Ты ведь знаешь, конопля грубее льна и цветы у нее мельче и не такие красивые, зато они сладкие. Случалось ли тебе жевать цветок конопли, выросшей в человеческий рост? Ветер пел свою песню, летая с берега на море и с моря на берег. Дни проходили в безмятежном покое. Вокруг меня все улыбались, люди приходили ко мне со своей работой, чтобы я их похвалила. Один старик принес деревянную кадку, еще не законченную. Ничего особенного в ней не было, но я сказала ему:
— Если у тебя будет время и желание, вырежь для моего корабля голову дракона.
Он заплакал от радости. И побежал к старухе, с которой жил, ночью он напился и пел непристойные песни об Одине, Торе и всем роде асов асы — боги в древнескандинавской мифологии
, а она искала у него в голове.
У нас было коровье масло. А как же иначе? На выгоне паслось много скота, девушки работали с утра до вечера, я шутя шлепала их и говорила:
— Купайтесь так, чтобы парни вас видели, только притворяйтесь, будто вы их не замечаете. Если парни поймут, что вам известно об их присутствии, вы будете для них уже не так привлекательны.
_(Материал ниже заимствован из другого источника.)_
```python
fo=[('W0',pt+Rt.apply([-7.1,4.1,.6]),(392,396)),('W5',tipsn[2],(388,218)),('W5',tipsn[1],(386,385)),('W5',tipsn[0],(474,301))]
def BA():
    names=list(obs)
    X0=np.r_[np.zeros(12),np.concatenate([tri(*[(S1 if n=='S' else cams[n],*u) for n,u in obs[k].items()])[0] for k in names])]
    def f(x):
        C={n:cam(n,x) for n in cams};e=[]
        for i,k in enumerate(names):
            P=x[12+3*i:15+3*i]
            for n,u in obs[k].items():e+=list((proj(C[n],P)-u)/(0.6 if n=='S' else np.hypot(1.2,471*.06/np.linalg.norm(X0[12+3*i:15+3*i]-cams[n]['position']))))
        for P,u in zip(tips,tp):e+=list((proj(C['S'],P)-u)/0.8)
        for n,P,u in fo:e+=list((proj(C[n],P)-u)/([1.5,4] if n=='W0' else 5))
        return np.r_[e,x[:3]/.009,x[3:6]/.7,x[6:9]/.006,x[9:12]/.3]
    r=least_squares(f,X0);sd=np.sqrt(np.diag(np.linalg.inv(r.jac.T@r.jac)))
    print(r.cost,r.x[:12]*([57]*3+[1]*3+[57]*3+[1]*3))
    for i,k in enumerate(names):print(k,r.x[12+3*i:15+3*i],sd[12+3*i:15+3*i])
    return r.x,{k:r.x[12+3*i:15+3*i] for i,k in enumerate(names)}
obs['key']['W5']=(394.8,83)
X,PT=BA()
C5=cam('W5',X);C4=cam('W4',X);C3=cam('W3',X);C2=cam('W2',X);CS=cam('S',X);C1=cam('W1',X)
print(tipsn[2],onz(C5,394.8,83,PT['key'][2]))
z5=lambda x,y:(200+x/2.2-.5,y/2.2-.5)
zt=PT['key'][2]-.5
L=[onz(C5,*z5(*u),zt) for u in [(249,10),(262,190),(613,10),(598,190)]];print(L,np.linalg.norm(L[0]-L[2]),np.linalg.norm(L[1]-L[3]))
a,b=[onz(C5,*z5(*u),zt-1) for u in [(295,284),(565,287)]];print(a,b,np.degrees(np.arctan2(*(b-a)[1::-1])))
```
Они тут же бежали купаться и сбрасывали с себя одежду.
Мы ели масло. Знаешь, как приятно запустить палец в масло, словно ложку, поднять его против света, чтобы посмотреть на сверкающие желтые бусинки, а потом сунуть в рот и облизать досуха. И снова набрать масла, и знать, что тебе это доступно. Масло стоит уже сбитое, и ты, проходя мимо, великодушно разрешаешь: пожалуйста, ешьте все, кто хочет! И люди подходят, запускают в масло пальцы и лижут их, а дождь, набежавший с моря, дарует дням и полям новую свежесть.
И мой ребенок, я разговаривала с ним по ночам. Не громко, нет, совсем тихо, и смеялась, мы оба смеялись. Он лепетал такие забавные коротенькие слова, понятные только мне. Как-то ночью он сказал:
— Я кошу лен.
— Да! — ответила я. — Если б ты всегда только косил лен!
На выгоне пасся скот. До забоя было еще далеко. Однажды, проходя по выгону, я увидела в дерне длинный узкий камень, как раз такие камни ставят в память о мужчинах. Подожди, никак я сказала — о мужчинах? Нет, нет, в память о детях и женщинах, о людях и скоте, о всех тварях, что топчут добрую землю Одина. Я велела взвалить камень в сани и притащить его на двор.
Тут он и будет стоять.
У меня на усадьбе была одна женщина, которая владела искусством вырезать руны. Ты удивляешься? Да, она знала руны, единственная во всем Усеберге. Честно говоря, человеку, которого мы держали ради его знания рун, пришлось пойти к женщине, чтобы обучиться у нее этому сложному искусству, он слишком плохо владел им, хотя и называл себя знатоком. А в то время он к тому же был за морем.
— Вырежи руны, — сказала я ей.
— Я? — Она даже испугалась.
— Да, я тебе позволяю, — сказала я.
Мы умилостивили Одина, скорее это была шутка, что это старое бревно могло иметь против того, чтобы женщина вырезала на камне руны? Но мы принесли ему хорошие жертвы, и женщина — я уже не помню, как ее звали, она осталась для меня безымянной — искупалась, а трое других натерли ее с головы до ног свиным жиром, смешанным с тончайшим песком.